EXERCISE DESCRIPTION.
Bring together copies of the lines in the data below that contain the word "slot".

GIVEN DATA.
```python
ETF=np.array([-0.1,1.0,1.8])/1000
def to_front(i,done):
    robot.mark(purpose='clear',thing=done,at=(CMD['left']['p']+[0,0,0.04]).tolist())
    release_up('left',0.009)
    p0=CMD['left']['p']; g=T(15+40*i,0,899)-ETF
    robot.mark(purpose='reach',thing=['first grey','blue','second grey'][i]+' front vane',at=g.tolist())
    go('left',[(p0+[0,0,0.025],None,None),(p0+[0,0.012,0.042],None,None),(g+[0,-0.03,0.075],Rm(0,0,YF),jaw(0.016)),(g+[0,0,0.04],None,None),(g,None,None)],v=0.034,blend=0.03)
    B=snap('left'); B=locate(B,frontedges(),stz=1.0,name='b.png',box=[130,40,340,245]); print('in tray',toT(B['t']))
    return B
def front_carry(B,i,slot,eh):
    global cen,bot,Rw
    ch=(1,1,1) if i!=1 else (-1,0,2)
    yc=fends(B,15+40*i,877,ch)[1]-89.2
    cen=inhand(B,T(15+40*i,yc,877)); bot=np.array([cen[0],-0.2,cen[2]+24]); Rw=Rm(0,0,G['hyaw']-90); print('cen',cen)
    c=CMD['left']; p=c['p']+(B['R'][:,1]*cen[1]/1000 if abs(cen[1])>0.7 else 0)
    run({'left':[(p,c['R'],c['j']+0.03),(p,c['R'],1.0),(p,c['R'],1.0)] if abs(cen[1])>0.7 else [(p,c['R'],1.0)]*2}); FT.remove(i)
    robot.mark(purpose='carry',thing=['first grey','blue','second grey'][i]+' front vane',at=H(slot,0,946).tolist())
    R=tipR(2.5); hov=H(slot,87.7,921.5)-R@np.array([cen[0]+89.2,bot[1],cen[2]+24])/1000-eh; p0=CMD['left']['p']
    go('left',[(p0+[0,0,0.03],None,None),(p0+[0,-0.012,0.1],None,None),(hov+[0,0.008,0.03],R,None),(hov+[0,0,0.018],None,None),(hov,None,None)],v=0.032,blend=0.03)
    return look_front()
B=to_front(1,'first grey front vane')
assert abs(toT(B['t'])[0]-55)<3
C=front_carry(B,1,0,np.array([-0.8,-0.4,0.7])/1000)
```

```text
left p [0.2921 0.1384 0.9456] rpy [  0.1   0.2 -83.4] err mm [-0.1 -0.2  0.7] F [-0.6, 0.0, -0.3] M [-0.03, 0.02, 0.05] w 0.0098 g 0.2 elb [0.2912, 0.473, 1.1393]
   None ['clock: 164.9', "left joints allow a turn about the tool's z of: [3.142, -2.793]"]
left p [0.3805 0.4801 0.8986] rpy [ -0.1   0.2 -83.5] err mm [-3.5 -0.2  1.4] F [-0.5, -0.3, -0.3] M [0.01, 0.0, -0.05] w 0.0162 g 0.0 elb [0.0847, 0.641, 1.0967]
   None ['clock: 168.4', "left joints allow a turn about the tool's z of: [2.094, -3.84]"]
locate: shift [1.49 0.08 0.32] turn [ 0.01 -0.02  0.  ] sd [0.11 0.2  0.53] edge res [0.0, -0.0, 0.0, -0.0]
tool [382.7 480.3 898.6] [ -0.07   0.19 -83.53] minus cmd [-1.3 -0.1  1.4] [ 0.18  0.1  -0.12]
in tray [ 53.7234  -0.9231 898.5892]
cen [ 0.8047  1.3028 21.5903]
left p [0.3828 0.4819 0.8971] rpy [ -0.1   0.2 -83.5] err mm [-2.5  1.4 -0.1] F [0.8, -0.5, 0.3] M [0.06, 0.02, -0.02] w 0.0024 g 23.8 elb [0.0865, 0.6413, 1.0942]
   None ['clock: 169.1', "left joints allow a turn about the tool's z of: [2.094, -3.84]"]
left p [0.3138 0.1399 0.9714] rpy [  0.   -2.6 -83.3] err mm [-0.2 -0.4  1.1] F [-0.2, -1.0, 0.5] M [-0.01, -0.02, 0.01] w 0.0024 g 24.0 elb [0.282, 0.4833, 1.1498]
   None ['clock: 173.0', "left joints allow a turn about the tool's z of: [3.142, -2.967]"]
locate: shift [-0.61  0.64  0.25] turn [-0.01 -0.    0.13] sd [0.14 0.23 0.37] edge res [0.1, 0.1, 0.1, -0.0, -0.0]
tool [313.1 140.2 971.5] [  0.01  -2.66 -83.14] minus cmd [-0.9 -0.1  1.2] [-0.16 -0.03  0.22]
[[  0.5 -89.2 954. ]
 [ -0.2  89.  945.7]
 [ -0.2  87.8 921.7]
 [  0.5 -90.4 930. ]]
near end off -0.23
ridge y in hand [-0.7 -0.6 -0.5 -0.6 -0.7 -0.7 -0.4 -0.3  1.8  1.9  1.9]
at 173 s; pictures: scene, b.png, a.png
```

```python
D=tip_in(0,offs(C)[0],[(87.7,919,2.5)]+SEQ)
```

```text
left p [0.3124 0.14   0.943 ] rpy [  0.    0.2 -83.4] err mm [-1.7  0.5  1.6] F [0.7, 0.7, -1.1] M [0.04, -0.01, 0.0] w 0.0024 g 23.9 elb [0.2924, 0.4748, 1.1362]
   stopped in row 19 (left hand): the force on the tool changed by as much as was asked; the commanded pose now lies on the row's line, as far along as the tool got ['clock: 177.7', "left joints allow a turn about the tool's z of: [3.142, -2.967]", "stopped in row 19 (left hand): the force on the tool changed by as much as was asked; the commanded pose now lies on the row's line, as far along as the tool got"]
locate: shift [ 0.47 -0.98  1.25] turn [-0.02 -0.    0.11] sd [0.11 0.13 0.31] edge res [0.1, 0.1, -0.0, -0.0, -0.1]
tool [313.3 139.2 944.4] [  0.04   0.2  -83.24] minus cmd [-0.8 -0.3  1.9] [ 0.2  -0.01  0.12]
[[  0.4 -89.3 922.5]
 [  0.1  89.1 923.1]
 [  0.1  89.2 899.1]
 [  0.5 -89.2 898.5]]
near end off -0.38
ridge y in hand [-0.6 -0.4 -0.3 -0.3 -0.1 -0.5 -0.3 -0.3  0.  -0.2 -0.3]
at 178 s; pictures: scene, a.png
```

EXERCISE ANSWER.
def front_carry(B,i,slot,eh):
    robot.mark(purpose='carry',thing=['first grey','blue','second grey'][i]+' front vane',at=H(slot,0,946).tolist())
    R=tipR(2.5); hov=H(slot,87.7,921.5)-R@np.array([cen[0]+89.2,bot[1],cen[2]+24])/1000-eh; p0=CMD['left']['p']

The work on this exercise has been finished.